As you can see, all columns are now selected from the correct tables. Hibernate joins a few tables too many, but that is because it likes to address each entity and association as a separate part of the query, so the CHILD_JOIN.MASTER_FK column is once queried as part of the Master->Child association (with alias children1_) and once as property of CHILD (with alias child2_1_).
We assumed that we wouldn’t have to change the Master class configuration, since we didn’t change the MASTER table. We forgot that the mapping configuration also contains all associations and that these associations did change.
Hibernate then forces you to change all bi-directional one-to-… associations to bi-directional unique many-to-… associations. This configuration works fine, but it is very counter intuitive and therefor hard to remember and use.
Complication – Inverse-ness
From this configuration one complication arises. As explained above, when a join table is bi-directionally mapped, we need to make onside of the association inverse. This should always be done for any bi-directional association. Mapping the join as inverse means that the properties in the join will not be updated from that side of the association.
In the example above we have made the join in the Peer class mapping inverse. Now what if we want to add a property to the Peer class that is mapped on the PEER_JOIN table? Normally we would just add a <property … /> node in the <join …/> node of the Peer class configuration, but since the join is inverse on this side, the property will not be saved. So we need to move the inverse-ness of this association to the other side.

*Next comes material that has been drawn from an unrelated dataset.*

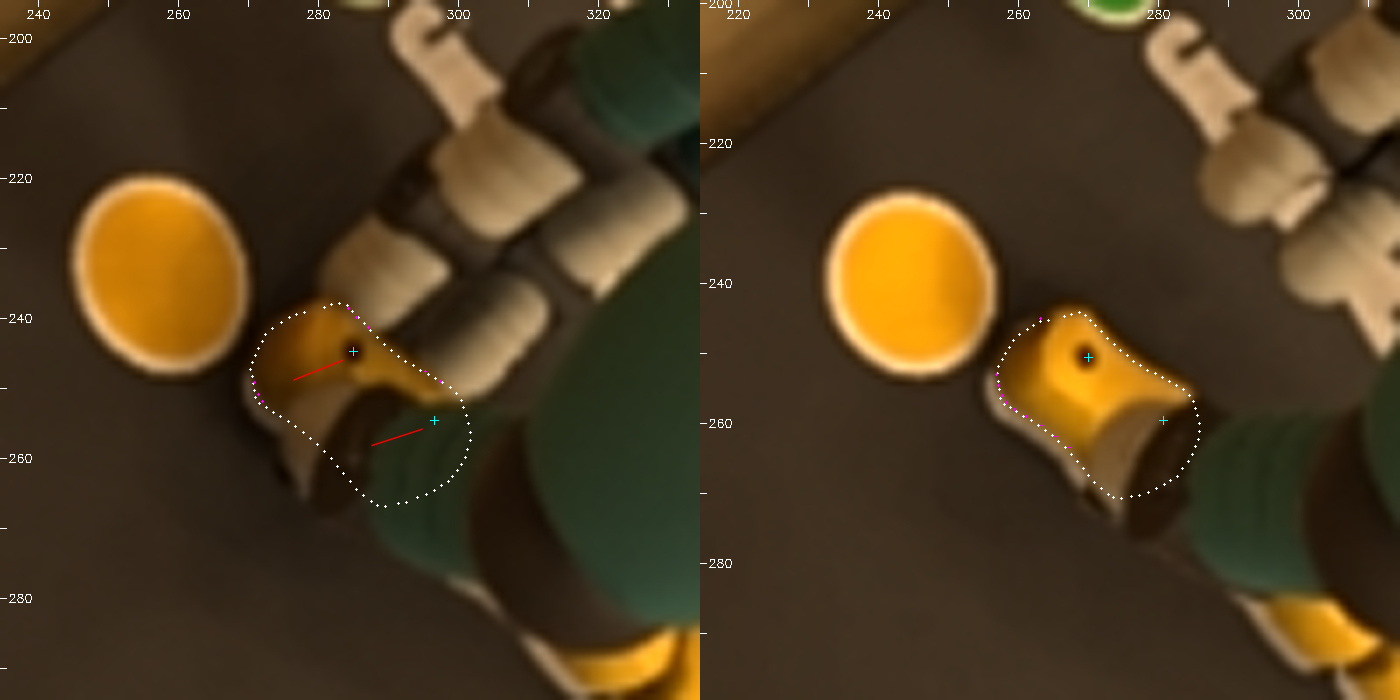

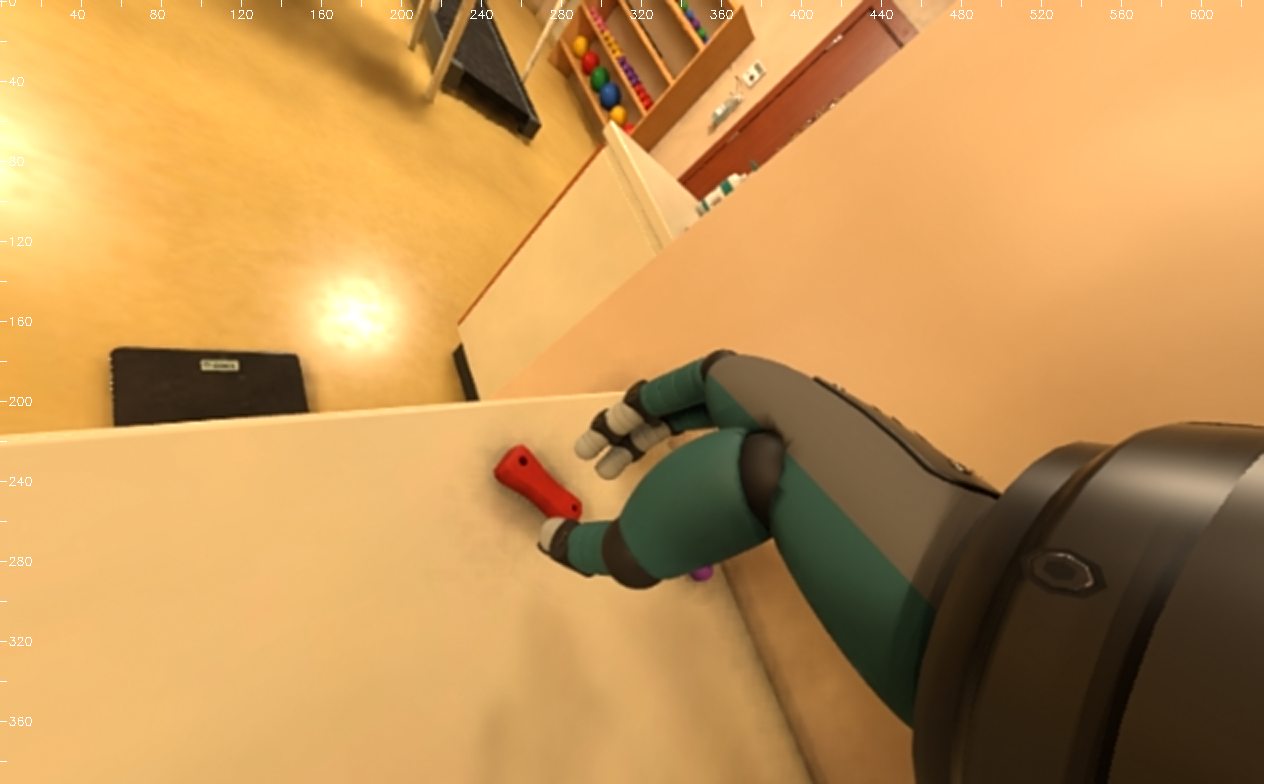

Now just making the join in the Master class configuration inverse will break the cascading behavior. Until now we had configured hibernate to save the whole object tree from a master object. The inserting sequence for this was MASTER, PEER, PEER_JOIN, … . Now after moving the inverse-ness to the other side of the join, hibernate changes the sequence to PEER, PEER_JOIN, MASTER, … . But this won’t wprk, since at the point of inserting the row in the PEER_JOIN, the value for the not nullable MASTER_FK column is not yet known. This will result in ConstraintViolationExceptions.
The only way to resolve this is by changing the application to save the object tree from the Peer object. This is really bad, because it means you have to change your application to enable Hibernate to work correctly. I can’t really imagine why Hibernate is unable to find the correct sequence for saving the data cascadingly.
I hope this blog will save you some time in finding the right mapping for your bi-directional association with join table.